El rey se repantigó en el asiento de la ventana.

—No tengo nada en contra de los simples; el chico será debidamente atendido. Pero Puddlicott... —el rey sacudió la cabeza.

—Empeñé mi palabra, Majestad.

El rey hizo una mueca.

—Empeñé mi palabra —repitió Corbett—. Sabiendo que vos la respetaríais, Majestad.

Eduardo hizo un amplio gesto con las manos.

—¡De acuerdo! ¡De acuerdo! Puddlicott será juzgado por los tribunales de Westminster.
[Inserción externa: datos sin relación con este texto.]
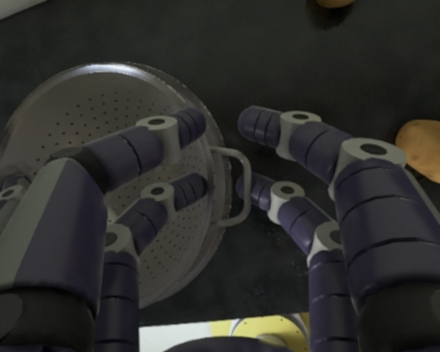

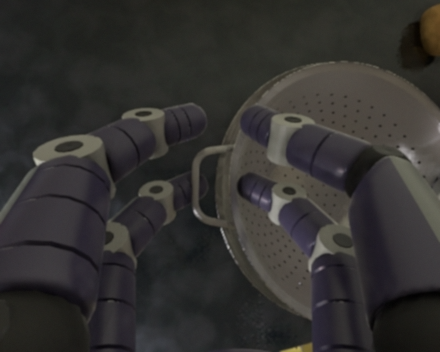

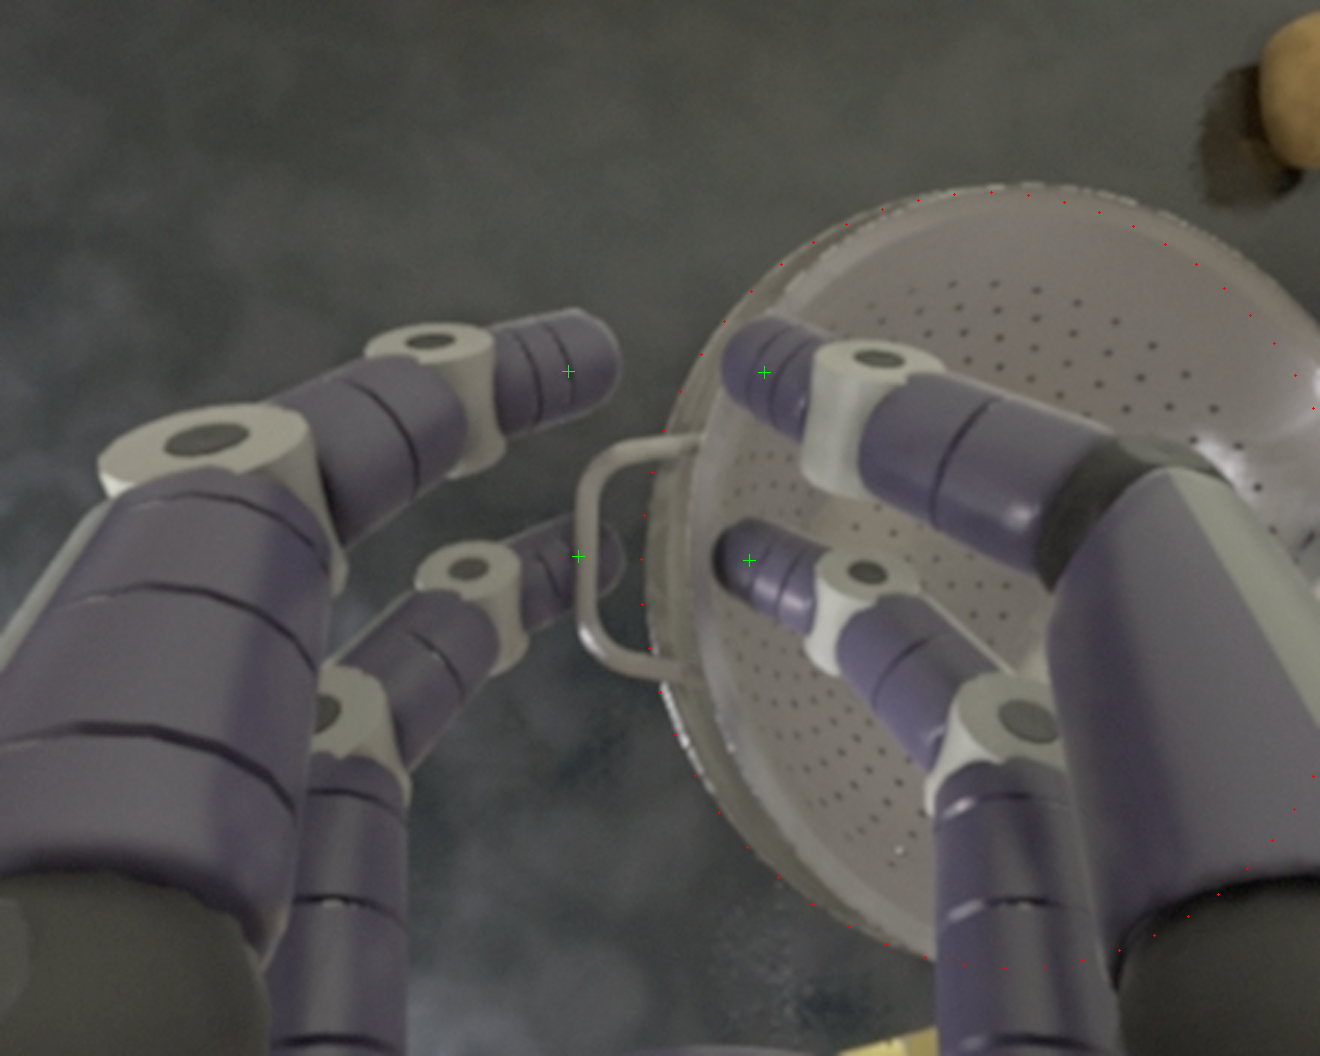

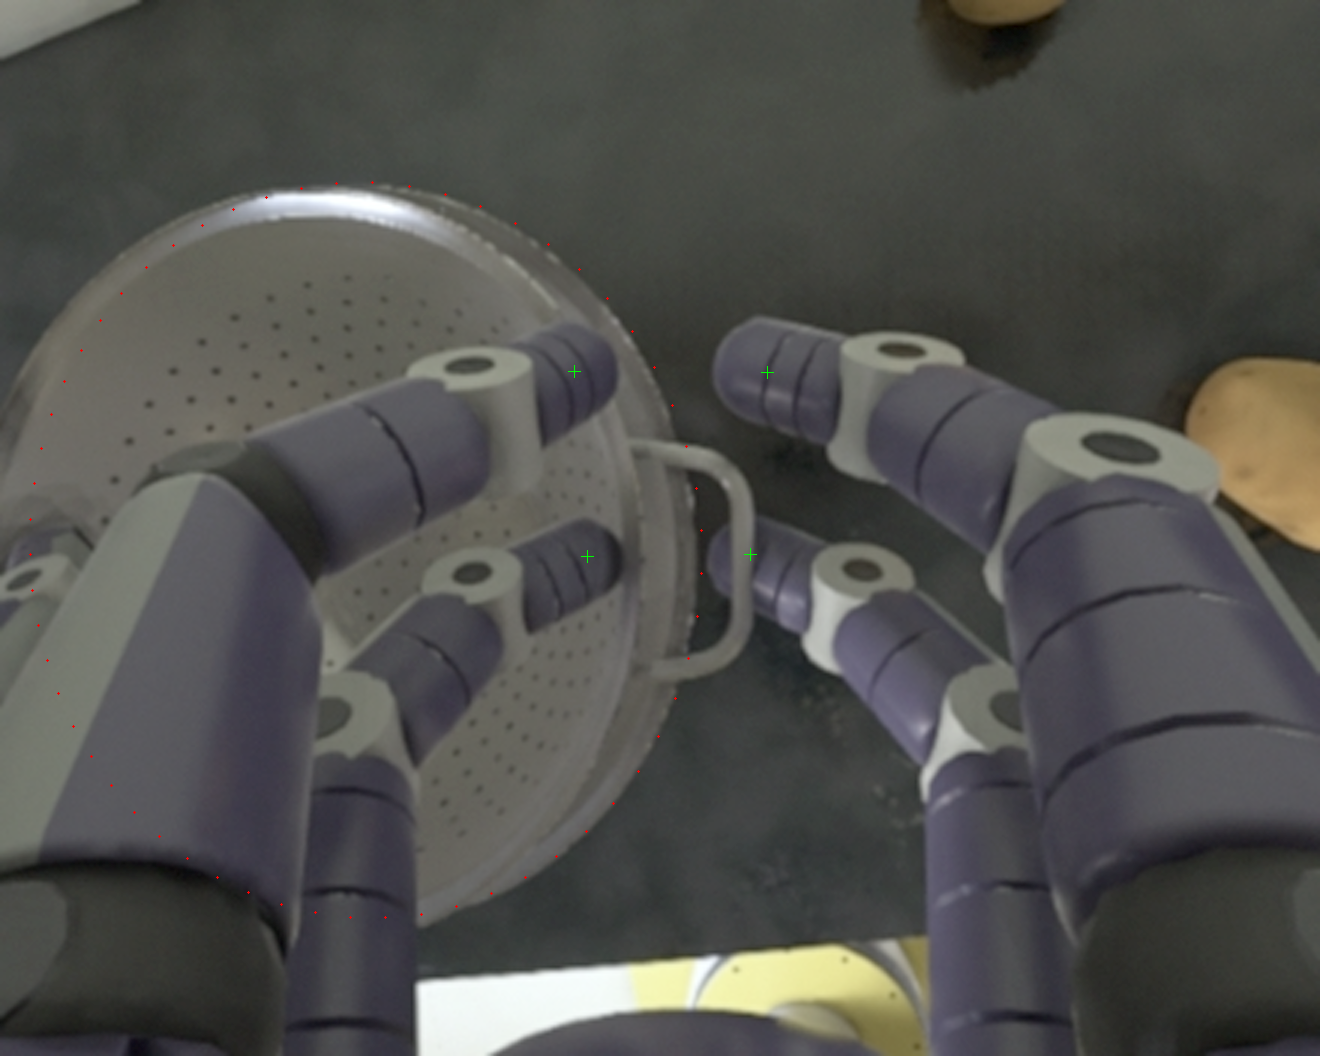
Se le hará un juicio justo y después será ahorcado. —El rey se frotó las manos y miró con una maliciosa sonrisa a De Warenne—. Qué desastre, ¿verdad, Surrey?

—Como vos queráis, Majestad. —El conde miró fijamente a Corbett—. Pero queda todavía la cuestión del asesino que anda suelto por las calles y aún no ha sido atrapado. Es una tarea que os corresponde a vos, Corbett.

—¡Tuve que atender otros asuntos, Majestad! —replicó Corbett.

—¿No tenéis ni siquiera una idea? —preguntó Eduardo.

—Ninguna en absoluto. Vagas sospechas, eso es todo.

—¿Y las Hermanas de Santa Marta os prestan su colaboración?

—Por supuesto que sí.

—¿Sobre todo lady Neville? —preguntó el rey, mirando al escribano con una sonrisa.

—¡Sobre todo, lady Neville!

—¿Y la anciana De Lacey sigue pegando sustos a todo el mundo?

—Yo suelo mantener más tratos con lady Fitzwarren.

—Ah, sí. —El rey entornó los ojos—. Recuerdo cuando murió su esposo. Estábamos en Gales, cerca de Conway, y era la festividad de San Martín, papa y mártir. Era un buen hombre Fitzwarren. —Se levantó y dio unas palmadas—. Bueno, en cualquier caso, vos ya estáis de vuelta en Londres, Corbett. —El soberano alargó la mano para que Corbett se la besara al tiempo que murmuraba—: No olvidaré vuestra lealtad y vuestra entrega en este asunto, Hugo.

Eduardo cerró la puerta detrás de su escribano y permaneció apoyado en ella hasta que el rumor de las pisadas del exterior se desvaneció. De Warenne esbozó una relamida sonrisa.

—¿Cumpliréis vuestra palabra, Eduardo?

—¿En qué?

—En la cuestión de Cade y la mujer llamada Judit.

Eduardo se encogió de hombros.

—Por supuesto que sí. Ya conoces el lema de Eduardo de Inglaterra: «Mantente fiel».

—¿Y en lo de Puddlicott?

—Cumpliré mi palabra, naturalmente —contestó el monarca con una sonrisa—. Pero ahora tengo que encomendarte una misión, Surrey. Deberás reunirte con Corbett en Londres, felicitar de mi parte al alguacil, alabar públicamente a Cade, supervisar la ejecución de Puddlicott y asegurarte de que su muerte sea rápida.

—¿Y después, Majestad?

—¡Quiero que el cuerpo de ese malnacido sea tieso liado! —contestó en un sibilante susurro—. ¿Me has entendido, De Warenne? ¡Quiero que le arranquen la piel y que la claven como la de un cerdo en la puerta de la abadía para que todo el mundo se entere del precio que se paga por robar a Eduardo de Inglaterra!